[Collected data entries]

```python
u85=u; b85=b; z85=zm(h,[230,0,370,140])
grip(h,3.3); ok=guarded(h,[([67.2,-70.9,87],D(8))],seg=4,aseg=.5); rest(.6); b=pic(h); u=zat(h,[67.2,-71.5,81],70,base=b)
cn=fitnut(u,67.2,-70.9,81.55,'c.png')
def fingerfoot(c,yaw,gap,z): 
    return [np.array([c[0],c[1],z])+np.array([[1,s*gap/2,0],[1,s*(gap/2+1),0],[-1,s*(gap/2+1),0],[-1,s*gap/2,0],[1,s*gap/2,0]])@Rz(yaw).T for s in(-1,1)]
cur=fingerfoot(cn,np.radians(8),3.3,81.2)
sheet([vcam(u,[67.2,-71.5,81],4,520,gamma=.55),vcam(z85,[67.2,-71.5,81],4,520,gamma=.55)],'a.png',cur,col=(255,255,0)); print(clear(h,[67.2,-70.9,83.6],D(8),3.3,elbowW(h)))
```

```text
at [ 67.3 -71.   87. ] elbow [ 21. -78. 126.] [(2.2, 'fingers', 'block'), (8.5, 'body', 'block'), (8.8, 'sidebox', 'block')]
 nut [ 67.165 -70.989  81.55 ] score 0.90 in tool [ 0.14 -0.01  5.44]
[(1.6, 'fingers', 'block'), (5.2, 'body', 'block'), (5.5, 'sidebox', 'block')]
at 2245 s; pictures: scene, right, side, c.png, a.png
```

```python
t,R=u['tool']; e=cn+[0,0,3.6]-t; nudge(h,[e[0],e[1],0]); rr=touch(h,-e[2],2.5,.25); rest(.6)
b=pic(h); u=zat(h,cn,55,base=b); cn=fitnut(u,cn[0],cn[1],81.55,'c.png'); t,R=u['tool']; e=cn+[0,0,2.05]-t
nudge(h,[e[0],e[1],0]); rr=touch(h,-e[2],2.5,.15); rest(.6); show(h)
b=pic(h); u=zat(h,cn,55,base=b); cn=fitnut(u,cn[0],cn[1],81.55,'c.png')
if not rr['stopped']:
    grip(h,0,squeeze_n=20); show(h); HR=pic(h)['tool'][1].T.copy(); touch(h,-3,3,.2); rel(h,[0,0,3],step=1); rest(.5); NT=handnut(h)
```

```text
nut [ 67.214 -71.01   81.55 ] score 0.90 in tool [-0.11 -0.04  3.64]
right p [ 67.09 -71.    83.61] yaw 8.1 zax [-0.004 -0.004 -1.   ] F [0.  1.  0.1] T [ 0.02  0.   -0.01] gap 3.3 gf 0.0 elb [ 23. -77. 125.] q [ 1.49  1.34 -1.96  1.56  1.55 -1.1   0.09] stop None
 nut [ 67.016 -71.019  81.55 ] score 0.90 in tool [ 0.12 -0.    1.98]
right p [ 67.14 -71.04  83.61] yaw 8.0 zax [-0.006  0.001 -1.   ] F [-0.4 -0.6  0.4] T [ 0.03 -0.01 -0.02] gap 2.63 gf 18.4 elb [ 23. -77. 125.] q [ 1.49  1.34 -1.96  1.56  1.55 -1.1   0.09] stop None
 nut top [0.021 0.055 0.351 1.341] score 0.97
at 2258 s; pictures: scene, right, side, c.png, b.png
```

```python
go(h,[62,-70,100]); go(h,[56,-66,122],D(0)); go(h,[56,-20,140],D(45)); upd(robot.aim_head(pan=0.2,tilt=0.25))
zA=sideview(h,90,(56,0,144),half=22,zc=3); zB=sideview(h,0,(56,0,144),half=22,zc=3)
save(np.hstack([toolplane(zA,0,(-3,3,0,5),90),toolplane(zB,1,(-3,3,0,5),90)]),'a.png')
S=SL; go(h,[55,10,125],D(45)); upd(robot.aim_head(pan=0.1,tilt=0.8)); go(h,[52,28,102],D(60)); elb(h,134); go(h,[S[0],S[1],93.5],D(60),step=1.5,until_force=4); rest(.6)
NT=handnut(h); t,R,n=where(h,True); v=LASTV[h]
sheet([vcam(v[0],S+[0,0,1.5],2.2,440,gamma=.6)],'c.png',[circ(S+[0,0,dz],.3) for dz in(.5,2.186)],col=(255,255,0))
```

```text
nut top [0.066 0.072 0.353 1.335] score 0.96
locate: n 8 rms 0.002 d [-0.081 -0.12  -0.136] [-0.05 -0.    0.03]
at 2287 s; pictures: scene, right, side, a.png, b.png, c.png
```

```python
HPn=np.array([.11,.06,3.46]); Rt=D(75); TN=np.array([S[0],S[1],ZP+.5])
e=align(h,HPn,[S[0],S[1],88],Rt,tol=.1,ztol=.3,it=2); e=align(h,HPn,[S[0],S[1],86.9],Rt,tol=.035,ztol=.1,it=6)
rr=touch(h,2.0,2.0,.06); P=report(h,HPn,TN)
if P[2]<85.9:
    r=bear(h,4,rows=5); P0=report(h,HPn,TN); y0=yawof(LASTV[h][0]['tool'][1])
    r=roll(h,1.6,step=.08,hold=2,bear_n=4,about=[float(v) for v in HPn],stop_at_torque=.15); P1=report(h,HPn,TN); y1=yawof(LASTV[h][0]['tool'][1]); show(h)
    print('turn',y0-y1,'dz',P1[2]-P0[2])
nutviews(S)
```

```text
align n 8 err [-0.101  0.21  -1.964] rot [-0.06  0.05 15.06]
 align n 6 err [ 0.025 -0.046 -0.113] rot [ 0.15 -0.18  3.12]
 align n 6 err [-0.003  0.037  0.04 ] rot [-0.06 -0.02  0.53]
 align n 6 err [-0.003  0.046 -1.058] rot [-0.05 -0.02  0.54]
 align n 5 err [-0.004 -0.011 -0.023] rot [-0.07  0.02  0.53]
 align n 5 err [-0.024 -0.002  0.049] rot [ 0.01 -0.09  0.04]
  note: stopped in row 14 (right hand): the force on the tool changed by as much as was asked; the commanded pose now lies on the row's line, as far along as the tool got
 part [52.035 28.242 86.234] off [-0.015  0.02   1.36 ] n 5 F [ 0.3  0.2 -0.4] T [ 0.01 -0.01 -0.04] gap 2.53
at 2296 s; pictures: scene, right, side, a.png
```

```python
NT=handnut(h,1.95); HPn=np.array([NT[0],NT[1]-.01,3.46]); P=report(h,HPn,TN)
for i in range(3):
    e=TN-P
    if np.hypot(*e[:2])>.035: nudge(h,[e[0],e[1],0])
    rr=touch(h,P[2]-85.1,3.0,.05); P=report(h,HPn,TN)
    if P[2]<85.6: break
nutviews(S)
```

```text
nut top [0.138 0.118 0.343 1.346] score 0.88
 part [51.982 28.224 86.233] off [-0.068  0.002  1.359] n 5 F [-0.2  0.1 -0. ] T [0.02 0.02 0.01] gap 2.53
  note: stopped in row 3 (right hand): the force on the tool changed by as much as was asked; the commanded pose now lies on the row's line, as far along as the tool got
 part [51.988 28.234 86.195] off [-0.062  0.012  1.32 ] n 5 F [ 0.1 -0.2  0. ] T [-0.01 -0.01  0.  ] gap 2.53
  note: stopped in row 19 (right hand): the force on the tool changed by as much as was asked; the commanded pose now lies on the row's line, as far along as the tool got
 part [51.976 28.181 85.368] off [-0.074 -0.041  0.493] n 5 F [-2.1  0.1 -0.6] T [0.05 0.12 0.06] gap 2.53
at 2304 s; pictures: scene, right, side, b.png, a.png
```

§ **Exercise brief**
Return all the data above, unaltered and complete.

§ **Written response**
```python
u85=u; b85=b; z85=zm(h,[230,0,370,140])
grip(h,3.3); ok=guarded(h,[([67.2,-70.9,87],D(8))],seg=4,aseg=.5); rest(.6); b=pic(h); u=zat(h,[67.2,-71.5,81],70,base=b)
cn=fitnut(u,67.2,-70.9,81.55,'c.png')
def fingerfoot(c,yaw,gap,z): 
    return [np.array([c[0],c[1],z])+np.array([[1,s*gap/2,0],[1,s*(gap/2+1),0],[-1,s*(gap/2+1),0],[-1,s*gap/2,0],[1,s*gap/2,0]])@Rz(yaw).T for s in(-1,1)]
cur=fingerfoot(cn,np.radians(8),3.3,81.2)
sheet([vcam(u,[67.2,-71.5,81],4,520,gamma=.55),vcam(z85,[67.2,-71.5,81],4,520,gamma=.55)],'a.png',cur,col=(255,255,0)); print(clear(h,[67.2,-70.9,83.6],D(8),3.3,elbowW(h)))
```

```text
at [ 67.3 -71.   87. ] elbow [ 21. -78. 126.] [(2.2, 'fingers', 'block'), (8.5, 'body', 'block'), (8.8, 'sidebox', 'block')]
 nut [ 67.165 -70.989  81.55 ] score 0.90 in tool [ 0.14 -0.01  5.44]
[(1.6, 'fingers', 'block'), (5.2, 'body', 'block'), (5.5, 'sidebox', 'block')]
at 2245 s; pictures: scene, right, side, c.png, a.png
```

```python
t,R=u['tool']; e=cn+[0,0,3.6]-t; nudge(h,[e[0],e[1],0]); rr=touch(h,-e[2],2.5,.25); rest(.6)
b=pic(h); u=zat(h,cn,55,base=b); cn=fitnut(u,cn[0],cn[1],81.55,'c.png'); t,R=u['tool']; e=cn+[0,0,2.05]-t
nudge(h,[e[0],e[1],0]); rr=touch(h,-e[2],2.5,.15); rest(.6); show(h)
b=pic(h); u=zat(h,cn,55,base=b); cn=fitnut(u,cn[0],cn[1],81.55,'c.png')
if not rr['stopped']:
    grip(h,0,squeeze_n=20); show(h); HR=pic(h)['tool'][1].T.copy(); touch(h,-3,3,.2); rel(h,[0,0,3],step=1); rest(.5); NT=handnut(h)
```

```text
nut [ 67.214 -71.01   81.55 ] score 0.90 in tool [-0.11 -0.04  3.64]
right p [ 67.09 -71.    83.61] yaw 8.1 zax [-0.004 -0.004 -1.   ] F [0.  1.  0.1] T [ 0.02  0.   -0.01] gap 3.3 gf 0.0 elb [ 23. -77. 125.] q [ 1.49  1.34 -1.96  1.56  1.55 -1.1   0.09] stop None
 nut [ 67.016 -71.019  81.55 ] score 0.90 in tool [ 0.12 -0.    1.98]
right p [ 67.14 -71.04  83.61] yaw 8.0 zax [-0.006  0.001 -1.   ] F [-0.4 -0.6  0.4] T [ 0.03 -0.01 -0.02] gap 2.63 gf 18.4 elb [ 23. -77. 125.] q [ 1.49  1.34 -1.96  1.56  1.55 -1.1   0.09] stop None
 nut top [0.021 0.055 0.351 1.341] score 0.97
at 2258 s; pictures: scene, right, side, c.png, b.png
```

```python
go(h,[62,-70,100]); go(h,[56,-66,122],D(0)); go(h,[56,-20,140],D(45)); upd(robot.aim_head(pan=0.2,tilt=0.25))
zA=sideview(h,90,(56,0,144),half=22,zc=3); zB=sideview(h,0,(56,0,144),half=22,zc=3)
save(np.hstack([toolplane(zA,0,(-3,3,0,5),90),toolplane(zB,1,(-3,3,0,5),90)]),'a.png')
S=SL; go(h,[55,10,125],D(45)); upd(robot.aim_head(pan=0.1,tilt=0.8)); go(h,[52,28,102],D(60)); elb(h,134); go(h,[S[0],S[1],93.5],D(60),step=1.5,until_force=4); rest(.6)
NT=handnut(h); t,R,n=where(h,True); v=LASTV[h]
sheet([vcam(v[0],S+[0,0,1.5],2.2,440,gamma=.6)],'c.png',[circ(S+[0,0,dz],.3) for dz in(.5,2.186)],col=(255,255,0))
```

```text
nut top [0.066 0.072 0.353 1.335] score 0.96
locate: n 8 rms 0.002 d [-0.081 -0.12  -0.136] [-0.05 -0.    0.03]
at 2287 s; pictures: scene, right, side, a.png, b.png, c.png
```

```python
HPn=np.array([.11,.06,3.46]); Rt=D(75); TN=np.array([S[0],S[1],ZP+.5])
e=align(h,HPn,[S[0],S[1],88],Rt,tol=.1,ztol=.3,it=2); e=align(h,HPn,[S[0],S[1],86.9],Rt,tol=.035,ztol=.1,it=6)
rr=touch(h,2.0,2.0,.06); P=report(h,HPn,TN)
if P[2]<85.9:
    r=bear(h,4,rows=5); P0=report(h,HPn,TN); y0=yawof(LASTV[h][0]['tool'][1])
    r=roll(h,1.6,step=.08,hold=2,bear_n=4,about=[float(v) for v in HPn],stop_at_torque=.15); P1=report(h,HPn,TN); y1=yawof(LASTV[h][0]['tool'][1]); show(h)
    print('turn',y0-y1,'dz',P1[2]-P0[2])
nutviews(S)
```

```text
align n 8 err [-0.101  0.21  -1.964] rot [-0.06  0.05 15.06]
 align n 6 err [ 0.025 -0.046 -0.113] rot [ 0.15 -0.18  3.12]
 align n 6 err [-0.003  0.037  0.04 ] rot [-0.06 -0.02  0.53]
 align n 6 err [-0.003  0.046 -1.058] rot [-0.05 -0.02  0.54]
 align n 5 err [-0.004 -0.011 -0.023] rot [-0.07  0.02  0.53]
 align n 5 err [-0.024 -0.002  0.049] rot [ 0.01 -0.09  0.04]
  note: stopped in row 14 (right hand): the force on the tool changed by as much as was asked; the commanded pose now lies on the row's line, as far along as the tool got
 part [52.035 28.242 86.234] off [-0.015  0.02   1.36 ] n 5 F [ 0.3  0.2 -0.4] T [ 0.01 -0.01 -0.04] gap 2.53
at 2296 s; pictures: scene, right, side, a.png
```

```python
NT=handnut(h,1.95); HPn=np.array([NT[0],NT[1]-.01,3.46]); P=report(h,HPn,TN)
for i in range(3):
    e=TN-P
    if np.hypot(*e[:2])>.035: nudge(h,[e[0],e[1],0])
    rr=touch(h,P[2]-85.1,3.0,.05); P=report(h,HPn,TN)
    if P[2]<85.6: break
nutviews(S)
```

```text
nut top [0.138 0.118 0.343 1.346] score 0.88
 part [51.982 28.224 86.233] off [-0.068  0.002  1.359] n 5 F [-0.2  0.1 -0. ] T [0.02 0.02 0.01] gap 2.53
  note: stopped in row 3 (right hand): the force on the tool changed by as much as was asked; the commanded pose now lies on the row's line, as far along as the tool got
 part [51.988 28.234 86.195] off [-0.062  0.012  1.32 ] n 5 F [ 0.1 -0.2  0. ] T [-0.01 -0.01  0.  ] gap 2.53
  note: stopped in row 19 (right hand): the force on the tool changed by as much as was asked; the commanded pose now lies on the row's line, as far along as the tool got
 part [51.976 28.181 85.368] off [-0.074 -0.041  0.493] n 5 F [-2.1  0.1 -0.6] T [0.05 0.12 0.06] gap 2.53
at 2304 s; pictures: scene, right, side, b.png, a.png
```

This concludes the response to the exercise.